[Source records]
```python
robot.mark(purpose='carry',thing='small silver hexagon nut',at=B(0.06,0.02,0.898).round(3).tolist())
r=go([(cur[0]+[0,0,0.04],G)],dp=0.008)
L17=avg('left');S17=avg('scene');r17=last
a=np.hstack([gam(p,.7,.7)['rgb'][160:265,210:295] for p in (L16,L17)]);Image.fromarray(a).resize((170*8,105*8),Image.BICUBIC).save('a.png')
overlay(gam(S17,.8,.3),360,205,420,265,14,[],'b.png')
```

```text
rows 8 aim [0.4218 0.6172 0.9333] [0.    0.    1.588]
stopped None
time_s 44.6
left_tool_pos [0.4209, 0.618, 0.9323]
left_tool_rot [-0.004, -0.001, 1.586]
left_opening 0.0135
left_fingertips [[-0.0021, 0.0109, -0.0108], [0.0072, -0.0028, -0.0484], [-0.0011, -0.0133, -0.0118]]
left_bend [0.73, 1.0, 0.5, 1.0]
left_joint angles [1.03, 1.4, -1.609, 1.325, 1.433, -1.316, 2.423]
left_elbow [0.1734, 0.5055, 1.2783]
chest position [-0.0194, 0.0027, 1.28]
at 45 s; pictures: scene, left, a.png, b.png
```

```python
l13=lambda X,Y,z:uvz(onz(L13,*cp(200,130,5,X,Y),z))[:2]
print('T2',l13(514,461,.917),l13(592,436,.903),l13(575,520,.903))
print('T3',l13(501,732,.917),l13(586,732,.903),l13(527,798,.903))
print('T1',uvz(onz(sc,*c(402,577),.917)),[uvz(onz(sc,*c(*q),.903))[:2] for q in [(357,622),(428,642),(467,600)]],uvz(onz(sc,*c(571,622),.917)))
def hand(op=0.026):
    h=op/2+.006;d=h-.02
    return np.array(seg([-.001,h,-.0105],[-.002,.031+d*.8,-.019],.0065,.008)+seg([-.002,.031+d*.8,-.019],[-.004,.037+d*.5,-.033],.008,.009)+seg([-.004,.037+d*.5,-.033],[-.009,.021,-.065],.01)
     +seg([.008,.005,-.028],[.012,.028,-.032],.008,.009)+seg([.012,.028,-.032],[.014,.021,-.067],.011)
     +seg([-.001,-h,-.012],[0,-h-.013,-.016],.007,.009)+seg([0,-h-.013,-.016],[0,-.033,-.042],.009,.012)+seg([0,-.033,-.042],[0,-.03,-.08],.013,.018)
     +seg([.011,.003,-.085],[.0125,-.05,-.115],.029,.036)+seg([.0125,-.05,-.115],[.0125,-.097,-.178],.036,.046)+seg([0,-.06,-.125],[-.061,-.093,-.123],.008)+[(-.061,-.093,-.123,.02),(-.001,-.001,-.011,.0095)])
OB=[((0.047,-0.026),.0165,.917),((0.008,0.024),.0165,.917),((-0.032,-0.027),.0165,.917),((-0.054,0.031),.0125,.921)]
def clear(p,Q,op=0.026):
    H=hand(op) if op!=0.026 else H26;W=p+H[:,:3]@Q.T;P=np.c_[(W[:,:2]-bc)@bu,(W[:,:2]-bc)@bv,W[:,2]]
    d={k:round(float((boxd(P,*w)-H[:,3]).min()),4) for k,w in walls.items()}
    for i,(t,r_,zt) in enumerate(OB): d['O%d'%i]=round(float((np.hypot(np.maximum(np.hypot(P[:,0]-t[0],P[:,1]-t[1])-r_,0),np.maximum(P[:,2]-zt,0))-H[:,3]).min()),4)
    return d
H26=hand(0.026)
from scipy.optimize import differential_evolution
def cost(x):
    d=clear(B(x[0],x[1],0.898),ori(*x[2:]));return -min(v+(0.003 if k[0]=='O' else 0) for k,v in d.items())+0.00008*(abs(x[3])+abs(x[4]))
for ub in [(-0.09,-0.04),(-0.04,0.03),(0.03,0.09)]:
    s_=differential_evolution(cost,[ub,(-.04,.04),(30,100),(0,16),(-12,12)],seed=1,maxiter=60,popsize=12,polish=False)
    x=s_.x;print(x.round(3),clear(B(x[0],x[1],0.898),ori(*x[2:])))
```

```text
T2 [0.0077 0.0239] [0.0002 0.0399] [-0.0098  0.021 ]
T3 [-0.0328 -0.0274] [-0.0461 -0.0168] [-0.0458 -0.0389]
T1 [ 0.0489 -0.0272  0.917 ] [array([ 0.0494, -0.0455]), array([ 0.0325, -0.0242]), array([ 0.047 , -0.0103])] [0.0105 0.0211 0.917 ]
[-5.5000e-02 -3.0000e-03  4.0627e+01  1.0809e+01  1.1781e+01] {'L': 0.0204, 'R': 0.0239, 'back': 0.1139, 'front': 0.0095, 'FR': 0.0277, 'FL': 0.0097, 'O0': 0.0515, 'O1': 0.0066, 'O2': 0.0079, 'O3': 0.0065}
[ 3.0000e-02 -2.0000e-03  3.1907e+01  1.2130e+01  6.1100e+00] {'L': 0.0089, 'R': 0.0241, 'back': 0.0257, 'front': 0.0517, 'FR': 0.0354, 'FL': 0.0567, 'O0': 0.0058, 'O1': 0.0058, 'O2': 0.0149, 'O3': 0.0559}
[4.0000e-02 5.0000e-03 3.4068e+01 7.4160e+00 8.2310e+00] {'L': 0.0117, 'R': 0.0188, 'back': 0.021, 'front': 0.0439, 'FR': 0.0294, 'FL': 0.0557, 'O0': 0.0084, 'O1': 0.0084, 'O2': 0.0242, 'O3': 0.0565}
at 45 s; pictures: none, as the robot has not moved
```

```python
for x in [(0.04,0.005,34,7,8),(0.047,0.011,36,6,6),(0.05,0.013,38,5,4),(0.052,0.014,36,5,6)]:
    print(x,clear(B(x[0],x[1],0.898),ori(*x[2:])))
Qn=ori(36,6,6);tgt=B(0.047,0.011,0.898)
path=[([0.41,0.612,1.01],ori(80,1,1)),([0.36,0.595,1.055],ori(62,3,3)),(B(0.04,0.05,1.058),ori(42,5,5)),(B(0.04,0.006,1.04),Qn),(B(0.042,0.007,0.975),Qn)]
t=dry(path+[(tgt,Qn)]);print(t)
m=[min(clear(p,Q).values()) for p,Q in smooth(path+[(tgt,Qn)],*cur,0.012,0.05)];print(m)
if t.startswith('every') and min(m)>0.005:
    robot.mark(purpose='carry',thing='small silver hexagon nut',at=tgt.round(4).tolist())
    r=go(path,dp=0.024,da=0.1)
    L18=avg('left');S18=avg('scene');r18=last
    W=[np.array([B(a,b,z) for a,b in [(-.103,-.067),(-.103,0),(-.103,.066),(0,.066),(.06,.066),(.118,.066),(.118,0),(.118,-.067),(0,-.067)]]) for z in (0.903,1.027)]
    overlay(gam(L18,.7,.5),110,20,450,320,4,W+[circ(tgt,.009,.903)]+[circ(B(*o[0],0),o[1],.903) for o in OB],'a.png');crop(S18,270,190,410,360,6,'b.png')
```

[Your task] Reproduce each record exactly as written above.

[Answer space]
```python
robot.mark(purpose='carry',thing='small silver hexagon nut',at=B(0.06,0.02,0.898).round(3).tolist())
r=go([(cur[0]+[0,0,0.04],G)],dp=0.008)
L17=avg('left');S17=avg('scene');r17=last
a=np.hstack([gam(p,.7,.7)['rgb'][160:265,210:295] for p in (L16,L17)]);Image.fromarray(a).resize((170*8,105*8),Image.BICUBIC).save('a.png')
overlay(gam(S17,.8,.3),360,205,420,265,14,[],'b.png')
```

```text
rows 8 aim [0.4218 0.6172 0.9333] [0.    0.    1.588]
stopped None
time_s 44.6
left_tool_pos [0.4209, 0.618, 0.9323]
left_tool_rot [-0.004, -0.001, 1.586]
left_opening 0.0135
left_fingertips [[-0.0021, 0.0109, -0.0108], [0.0072, -0.0028, -0.0484], [-0.0011, -0.0133, -0.0118]]
left_bend [0.73, 1.0, 0.5, 1.0]
left_joint angles [1.03, 1.4, -1.609, 1.325, 1.433, -1.316, 2.423]
left_elbow [0.1734, 0.5055, 1.2783]
chest position [-0.0194, 0.0027, 1.28]
at 45 s; pictures: scene, left, a.png, b.png
```

```python
l13=lambda X,Y,z:uvz(onz(L13,*cp(200,130,5,X,Y),z))[:2]
print('T2',l13(514,461,.917),l13(592,436,.903),l13(575,520,.903))
print('T3',l13(501,732,.917),l13(586,732,.903),l13(527,798,.903))
print('T1',uvz(onz(sc,*c(402,577),.917)),[uvz(onz(sc,*c(*q),.903))[:2] for q in [(357,622),(428,642),(467,600)]],uvz(onz(sc,*c(571,622),.917)))
def hand(op=0.026):
    h=op/2+.006;d=h-.02
    return np.array(seg([-.001,h,-.0105],[-.002,.031+d*.8,-.019],.0065,.008)+seg([-.002,.031+d*.8,-.019],[-.004,.037+d*.5,-.033],.008,.009)+seg([-.004,.037+d*.5,-.033],[-.009,.021,-.065],.01)
     +seg([.008,.005,-.028],[.012,.028,-.032],.008,.009)+seg([.012,.028,-.032],[.014,.021,-.067],.011)
     +seg([-.001,-h,-.012],[0,-h-.013,-.016],.007,.009)+seg([0,-h-.013,-.016],[0,-.033,-.042],.009,.012)+seg([0,-.033,-.042],[0,-.03,-.08],.013,.018)
     +seg([.011,.003,-.085],[.0125,-.05,-.115],.029,.036)+seg([.0125,-.05,-.115],[.0125,-.097,-.178],.036,.046)+seg([0,-.06,-.125],[-.061,-.093,-.123],.008)+[(-.061,-.093,-.123,.02),(-.001,-.001,-.011,.0095)])
OB=[((0.047,-0.026),.0165,.917),((0.008,0.024),.0165,.917),((-0.032,-0.027),.0165,.917),((-0.054,0.031),.0125,.921)]
def clear(p,Q,op=0.026):
    H=hand(op) if op!=0.026 else H26;W=p+H[:,:3]@Q.T;P=np.c_[(W[:,:2]-bc)@bu,(W[:,:2]-bc)@bv,W[:,2]]
    d={k:round(float((boxd(P,*w)-H[:,3]).min()),4) for k,w in walls.items()}
    for i,(t,r_,zt) in enumerate(OB): d['O%d'%i]=round(float((np.hypot(np.maximum(np.hypot(P[:,0]-t[0],P[:,1]-t[1])-r_,0),np.maximum(P[:,2]-zt,0))-H[:,3]).min()),4)
    return d
H26=hand(0.026)
from scipy.optimize import differential_evolution
def cost(x):
    d=clear(B(x[0],x[1],0.898),ori(*x[2:]));return -min(v+(0.003 if k[0]=='O' else 0) for k,v in d.items())+0.00008*(abs(x[3])+abs(x[4]))
for ub in [(-0.09,-0.04),(-0.04,0.03),(0.03,0.09)]:
    s_=differential_evolution(cost,[ub,(-.04,.04),(30,100),(0,16),(-12,12)],seed=1,maxiter=60,popsize=12,polish=False)
    x=s_.x;print(x.round(3),clear(B(x[0],x[1],0.898),ori(*x[2:])))
```

```text
T2 [0.0077 0.0239] [0.0002 0.0399] [-0.0098  0.021 ]
T3 [-0.0328 -0.0274] [-0.0461 -0.0168] [-0.0458 -0.0389]
T1 [ 0.0489 -0.0272  0.917 ] [array([ 0.0494, -0.0455]), array([ 0.0325, -0.0242]), array([ 0.047 , -0.0103])] [0.0105 0.0211 0.917 ]
[-5.5000e-02 -3.0000e-03  4.0627e+01  1.0809e+01  1.1781e+01] {'L': 0.0204, 'R': 0.0239, 'back': 0.1139, 'front': 0.0095, 'FR': 0.0277, 'FL': 0.0097, 'O0': 0.0515, 'O1': 0.0066, 'O2': 0.0079, 'O3': 0.0065}
[ 3.0000e-02 -2.0000e-03  3.1907e+01  1.2130e+01  6.1100e+00] {'L': 0.0089, 'R': 0.0241, 'back': 0.0257, 'front': 0.0517, 'FR': 0.0354, 'FL': 0.0567, 'O0': 0.0058, 'O1': 0.0058, 'O2': 0.0149, 'O3': 0.0559}
[4.0000e-02 5.0000e-03 3.4068e+01 7.4160e+00 8.2310e+00] {'L': 0.0117, 'R': 0.0188, 'back': 0.021, 'front': 0.0439, 'FR': 0.0294, 'FL': 0.0557, 'O0': 0.0084, 'O1': 0.0084, 'O2': 0.0242, 'O3': 0.0565}
at 45 s; pictures: none, as the robot has not moved
```

```python
for x in [(0.04,0.005,34,7,8),(0.047,0.011,36,6,6),(0.05,0.013,38,5,4),(0.052,0.014,36,5,6)]:
    print(x,clear(B(x[0],x[1],0.898),ori(*x[2:])))
Qn=ori(36,6,6);tgt=B(0.047,0.011,0.898)
path=[([0.41,0.612,1.01],ori(80,1,1)),([0.36,0.595,1.055],ori(62,3,3)),(B(0.04,0.05,1.058),ori(42,5,5)),(B(0.04,0.006,1.04),Qn),(B(0.042,0.007,0.975),Qn)]
t=dry(path+[(tgt,Qn)]);print(t)
m=[min(clear(p,Q).values()) for p,Q in smooth(path+[(tgt,Qn)],*cur,0.012,0.05)];print(m)
if t.startswith('every') and min(m)>0.005:
    robot.mark(purpose='carry',thing='small silver hexagon nut',at=tgt.round(4).tolist())
    r=go(path,dp=0.024,da=0.1)
    L18=avg('left');S18=avg('scene');r18=last
    W=[np.array([B(a,b,z) for a,b in [(-.103,-.067),(-.103,0),(-.103,.066),(0,.066),(.06,.066),(.118,.066),(.118,0),(.118,-.067),(0,-.067)]]) for z in (0.903,1.027)]
    overlay(gam(L18,.7,.5),110,20,450,320,4,W+[circ(tgt,.009,.903)]+[circ(B(*o[0],0),o[1],.903) for o in OB],'a.png');crop(S18,270,190,410,360,6,'b.png')
```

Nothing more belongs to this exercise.